Eu me lembro de quando éramos crianças e brincávamos o carnaval em Jacaraípe, litoral capixaba. Todos os primos juntos em uma casa enorme, fantasias diferentes e uma matinê em um clube lindo chamado Riviera. A preparação já era uma festa. Bailarinas, Batman, Robin, Super Man, gatinhas e tudo mais o que a imaginação deixasse e as mães conseguissem realizar.
No clube, brincadeiras, marchinhas de carnaval, muito confete e serpentina. E à noite, esgotados, dormíamos sob os cuidados da sempre super vovó Wanda enquanto chegava a vez dos nossos pais irem ao baile do mesmo clube. Sempre achei que fosse chegar a minha vez de deixar meus filhos dormindo aos cuidados dos avós para ir ao tão sonhado baile da carnaval do Riviera. Logo depois, trocamos Jacaraípe por Guarapari, e os nossos verões e carnavais eram passados lá. Chegamos a ir algumas vezes na matinê do clube Siribeira, e até mesmo aos bailes à noite, quando já tínhamos uns quatorze, quinze anos. Mas logo depois, os bailes deixaram de existir. Não sei se porque o clube deixou de fazê-los ou se porque as pessoas perderam o interesse. Cidade maravilhosa, Mamãe eu quero, A cabeleira do Zezé, Pierrot e Colombina só eram mesmo lembrados por grupinhos de saudosos senhores e senhoras que tocavam seus instrumentos isolados em algum canto. Arlequim não chorava mais pelo amor da Colombina, mas sim acompanhava um trio elétrico afogando todas as mágoas do ano ao som de axé.
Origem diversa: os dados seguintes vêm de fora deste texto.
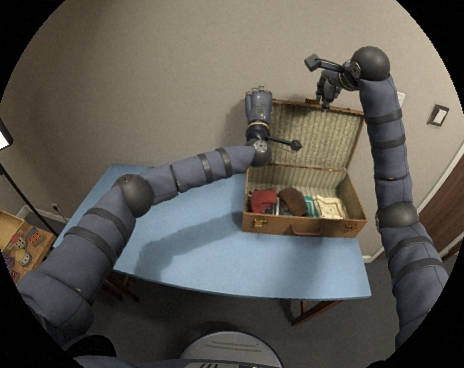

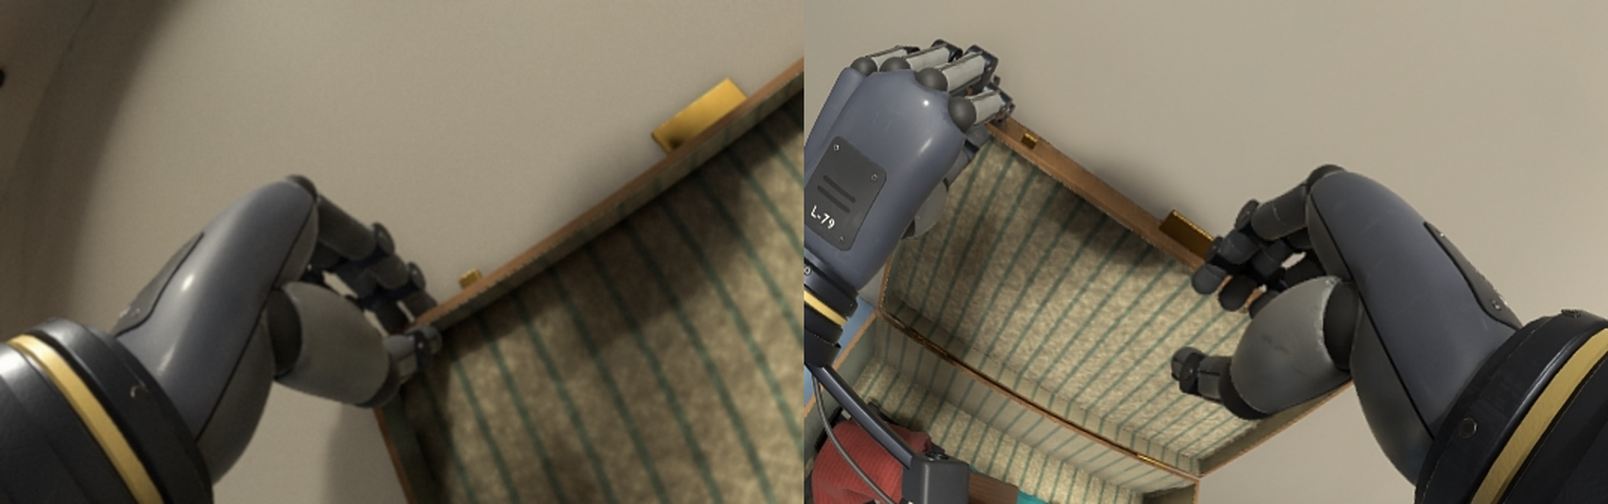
Passou até a competir com outros pierrot solitários em um jogo cujo vencedor era aquele que beijasse mais colombinas diferentes em uma só noite. Dificilmente Arlequim estava em condições de lembrar o tal número para se sagrar vencedor, mas, o que importa? Que não me levem a mal, hoje é carnaval! Colombinas passaram a agir da mesma forma, afinal, elas tem direitos iguais. No carnaval e em qualquer época do ano.
Alecrins e Colombinas deixaram as fantasias de lado e passaram a vestir-se todos iguais, pois, fantasia, agora, se chama Abadá, e é o passaporte para seguir o trio elétrico escolhido de forma, digamos, protegida. Melhor? Pior? Não sei. Nunca vivi o carnaval do Abadá. Não ainda. E não sei se viverei. Agora, com minhas filhas, voltei à Guarapari aonde passei muitos de meus carnavais e me surpreendi com o que vi. A rua cheia de crianças fantasiadas, pierrots, colombinas, palhacinhos, fadinhas, borboletas, super-heróis, todos com muito confete e serpentina e devidamente acompanhados de seus pais. Crianças de todas as idades. As antigas marchinhas de carnaval dominavam as caixas de som, alternando-se com algumas músicas de axé e sambas-enredo. Alguns blocos com os necessários passaportes chamados Abadás, mas muita, muita fantasia, na verdadeira acepção da palavra.
E um carro de som passou anunciando que, às quatro horas da tarde, haveria matinê no Siribeira Clube, para minha surpresa. Eu, claro, vesti as minhas pequenas com suas fantasias. Laura, uma havainana linda e colorida. Elisa, uma abelhinha deliciosa e igualmente linda. Serpentinas e confetes a postos, adentramos no salão, devidamente decorado com máscaras e serpentinhas coloridas. Quantos risos, quanta alegria...E elas ali, em meio a princesas, caveiras, joaninhas, piratas, pedritas e personagens do Walt Disney.
Não sei se daqui a alguns anos elas serão colombinas no salão ou seguidoras desenfreadas de trios elétricos, nem sei se gostarão de carnaval ou não. Sei que viveram neste carnaval uma fantasia de verdade, uma mentira fantasiada, uma celebração da alegria, uma oportunidade de ser o personagem de seus sonhos, pelo menos por alguns momentos, da mesma forma como eu já vivi. Assim, a vida mostra o seu outro lado, dando a oportunidade de levarmos essa alegria para todos os outros dias comuns, afinal, não precisa ser carnaval para realizarmos sonhos e sermos felizes, seja chorando por uma colombina, seja atrás do trio elétrico. Não importa. Importa sim, sabermos fazer da fantasia uma realidade, em qualquer dia do ano.